Hi everyone,

I wanted to share a new piece I wrote for The Nation, in which I spoke again to my Ukrainian publisher Anetta and some other cultural figures about their feelings about Russia. I am someone who has always believed in culture as a way of bringing people together. They have a very different view, and it was fascinating to talk to them. Please give it a read.

Thanks, B.

Every March 9, Ukraine celebrates the birthday of its national poet, Taras Shevchenko, by awarding the Shevchenko Prize, the state’s arts prize. It’s usually a festive occasion, but this year’s announcement took place against the backdrop of a reminder of who Shevchenko was, and of what, in his short life, he had fought for.

Shevchenko was a writer whose poems many Ukrainians know by heart and a painter whose images are everywhere in Ukraine. He was also an advocate of independence who was jailed, “under the strictest surveillance, without the right to write or paint,” for the crime of writing poems in the language Russians called “Little Russian,” and which Ukrainians called Ukrainian.
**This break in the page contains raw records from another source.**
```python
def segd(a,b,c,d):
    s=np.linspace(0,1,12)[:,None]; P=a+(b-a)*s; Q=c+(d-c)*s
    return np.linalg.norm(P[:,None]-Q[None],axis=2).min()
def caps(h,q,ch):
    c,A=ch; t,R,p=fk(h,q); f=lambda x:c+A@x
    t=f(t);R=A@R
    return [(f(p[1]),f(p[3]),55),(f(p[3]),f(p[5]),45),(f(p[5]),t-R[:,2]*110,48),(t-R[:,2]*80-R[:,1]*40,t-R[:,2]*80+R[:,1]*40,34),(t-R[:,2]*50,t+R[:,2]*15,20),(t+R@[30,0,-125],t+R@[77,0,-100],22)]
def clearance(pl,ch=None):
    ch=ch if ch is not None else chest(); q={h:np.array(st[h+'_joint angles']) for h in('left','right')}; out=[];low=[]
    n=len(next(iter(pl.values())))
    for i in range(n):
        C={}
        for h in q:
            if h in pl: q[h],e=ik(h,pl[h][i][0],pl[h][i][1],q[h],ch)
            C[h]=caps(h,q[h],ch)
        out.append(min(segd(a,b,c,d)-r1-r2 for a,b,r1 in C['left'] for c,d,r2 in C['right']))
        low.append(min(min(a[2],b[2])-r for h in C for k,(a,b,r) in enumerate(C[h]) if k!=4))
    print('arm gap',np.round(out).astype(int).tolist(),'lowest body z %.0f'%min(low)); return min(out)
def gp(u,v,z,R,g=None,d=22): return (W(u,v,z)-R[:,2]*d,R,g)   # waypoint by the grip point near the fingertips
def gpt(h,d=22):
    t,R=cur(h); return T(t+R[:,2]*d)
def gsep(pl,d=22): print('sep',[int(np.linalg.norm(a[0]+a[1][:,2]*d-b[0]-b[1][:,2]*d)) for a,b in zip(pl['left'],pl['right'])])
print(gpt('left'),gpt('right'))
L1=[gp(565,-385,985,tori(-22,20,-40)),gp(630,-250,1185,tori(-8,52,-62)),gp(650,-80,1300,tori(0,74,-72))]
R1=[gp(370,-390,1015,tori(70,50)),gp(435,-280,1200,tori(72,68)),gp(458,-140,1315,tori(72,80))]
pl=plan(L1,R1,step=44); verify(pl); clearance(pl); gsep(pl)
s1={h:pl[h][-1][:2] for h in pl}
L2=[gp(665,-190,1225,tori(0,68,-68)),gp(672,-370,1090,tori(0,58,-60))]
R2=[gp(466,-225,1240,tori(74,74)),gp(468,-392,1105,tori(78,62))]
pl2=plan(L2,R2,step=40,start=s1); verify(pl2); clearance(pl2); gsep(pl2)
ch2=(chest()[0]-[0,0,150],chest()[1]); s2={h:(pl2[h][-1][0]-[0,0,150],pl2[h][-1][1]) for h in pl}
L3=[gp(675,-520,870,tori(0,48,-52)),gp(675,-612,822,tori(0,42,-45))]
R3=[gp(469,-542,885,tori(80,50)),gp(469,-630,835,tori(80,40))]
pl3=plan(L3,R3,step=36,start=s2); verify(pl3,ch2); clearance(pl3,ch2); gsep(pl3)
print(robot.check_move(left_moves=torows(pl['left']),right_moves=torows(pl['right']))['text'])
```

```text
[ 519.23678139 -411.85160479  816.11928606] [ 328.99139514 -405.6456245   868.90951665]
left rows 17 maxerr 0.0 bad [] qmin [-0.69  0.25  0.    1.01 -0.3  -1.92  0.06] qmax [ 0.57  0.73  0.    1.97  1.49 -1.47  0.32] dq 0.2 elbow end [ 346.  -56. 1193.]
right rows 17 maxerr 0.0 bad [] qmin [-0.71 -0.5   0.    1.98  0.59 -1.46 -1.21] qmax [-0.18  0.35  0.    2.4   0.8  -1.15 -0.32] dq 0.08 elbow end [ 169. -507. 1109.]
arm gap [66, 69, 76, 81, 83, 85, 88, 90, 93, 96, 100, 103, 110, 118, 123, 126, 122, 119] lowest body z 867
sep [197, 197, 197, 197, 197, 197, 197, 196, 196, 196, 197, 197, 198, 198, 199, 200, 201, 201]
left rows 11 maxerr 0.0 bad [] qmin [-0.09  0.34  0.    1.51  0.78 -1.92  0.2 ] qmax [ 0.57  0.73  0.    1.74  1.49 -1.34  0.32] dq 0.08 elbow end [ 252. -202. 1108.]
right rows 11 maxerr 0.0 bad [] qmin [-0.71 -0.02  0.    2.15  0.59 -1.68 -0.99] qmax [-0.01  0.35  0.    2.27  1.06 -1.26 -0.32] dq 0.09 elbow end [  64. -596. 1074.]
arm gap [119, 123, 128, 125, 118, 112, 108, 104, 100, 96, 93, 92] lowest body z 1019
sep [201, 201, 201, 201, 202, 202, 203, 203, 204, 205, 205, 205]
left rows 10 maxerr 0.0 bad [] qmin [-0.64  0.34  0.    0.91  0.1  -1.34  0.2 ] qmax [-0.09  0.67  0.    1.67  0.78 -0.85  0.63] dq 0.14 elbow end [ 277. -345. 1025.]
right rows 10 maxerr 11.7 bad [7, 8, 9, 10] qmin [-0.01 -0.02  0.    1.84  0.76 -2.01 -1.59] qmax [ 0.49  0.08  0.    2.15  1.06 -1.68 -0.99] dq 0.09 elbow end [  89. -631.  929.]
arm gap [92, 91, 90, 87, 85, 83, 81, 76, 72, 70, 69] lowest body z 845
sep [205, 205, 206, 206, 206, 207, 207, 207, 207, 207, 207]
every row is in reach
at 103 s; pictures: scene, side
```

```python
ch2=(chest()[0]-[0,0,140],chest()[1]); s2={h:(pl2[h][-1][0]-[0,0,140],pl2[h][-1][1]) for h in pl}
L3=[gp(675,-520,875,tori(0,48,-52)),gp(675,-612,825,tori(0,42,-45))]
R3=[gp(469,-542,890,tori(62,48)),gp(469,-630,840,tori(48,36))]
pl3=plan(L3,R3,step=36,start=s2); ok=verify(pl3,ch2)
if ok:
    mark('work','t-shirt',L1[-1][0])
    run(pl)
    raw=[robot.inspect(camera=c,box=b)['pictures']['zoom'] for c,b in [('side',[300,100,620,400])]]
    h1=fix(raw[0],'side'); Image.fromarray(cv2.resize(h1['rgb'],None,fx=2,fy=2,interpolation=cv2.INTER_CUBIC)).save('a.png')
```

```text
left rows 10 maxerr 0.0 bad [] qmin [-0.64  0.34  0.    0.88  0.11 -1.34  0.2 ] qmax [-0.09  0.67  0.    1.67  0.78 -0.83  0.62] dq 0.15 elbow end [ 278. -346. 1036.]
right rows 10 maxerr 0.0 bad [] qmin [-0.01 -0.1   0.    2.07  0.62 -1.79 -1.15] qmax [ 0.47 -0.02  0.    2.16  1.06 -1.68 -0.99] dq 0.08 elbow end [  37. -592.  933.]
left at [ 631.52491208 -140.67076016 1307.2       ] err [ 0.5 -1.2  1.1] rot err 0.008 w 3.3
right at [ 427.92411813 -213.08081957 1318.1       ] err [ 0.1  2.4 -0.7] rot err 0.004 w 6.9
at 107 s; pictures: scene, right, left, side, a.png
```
This year, my Ukrainian publisher, Anetta Antonenko, was delighted that one of her authors, Natalia Vorozhbyt, won the Shevchenko Prize for her play Bad Roads, which draws from interviews with real people in the Russian-occupied Donbass region.

It was a rare bright moment in an otherwise dark time. Anetta, these days, has been committed to exercising regularly (“in peacetime, I neglected this”), in part by bringing bread to the birds in her Kyiv neighborhood. She’s handed over her gun to the Territorial Defense (“They need it more and they have ammunition”), and she’s been stockpiling food for her cats, who have no idea there’s a war on: “They give me joy and peace.” She depends on the fresh vegetables brought in by an Azerbaijani grocer, and she tries to work on a regular schedule: She’s got a novel by Isabel Allende on deck, and a series of biographies, including a series on dictators—Castro, Franco, Pinochet, Tito, Salazar—that centers on the question of whether “one person could become the engine of history.”

It’s a scarily relevant question today. And it also raises the question of what a regular person can do in the face of such Men of Destiny. Antonenko assures me that Ukrainian culture is every bit as engaged in the struggle against the country she calls by the derogatory “Rashka.” The term is derived from the English pronunciation of Russia, complete with the diminutive suffix to convey extra venom. Not one to mince words, she calls that country “the scum of the earth, looters and cowards, who don’t even collect the bodies of their dead soldiers, who blow up maternity hospitals, who erase peaceful towns from the face of the earth, who even attacked Babyn Yar” (better known in the West as Babi Yar).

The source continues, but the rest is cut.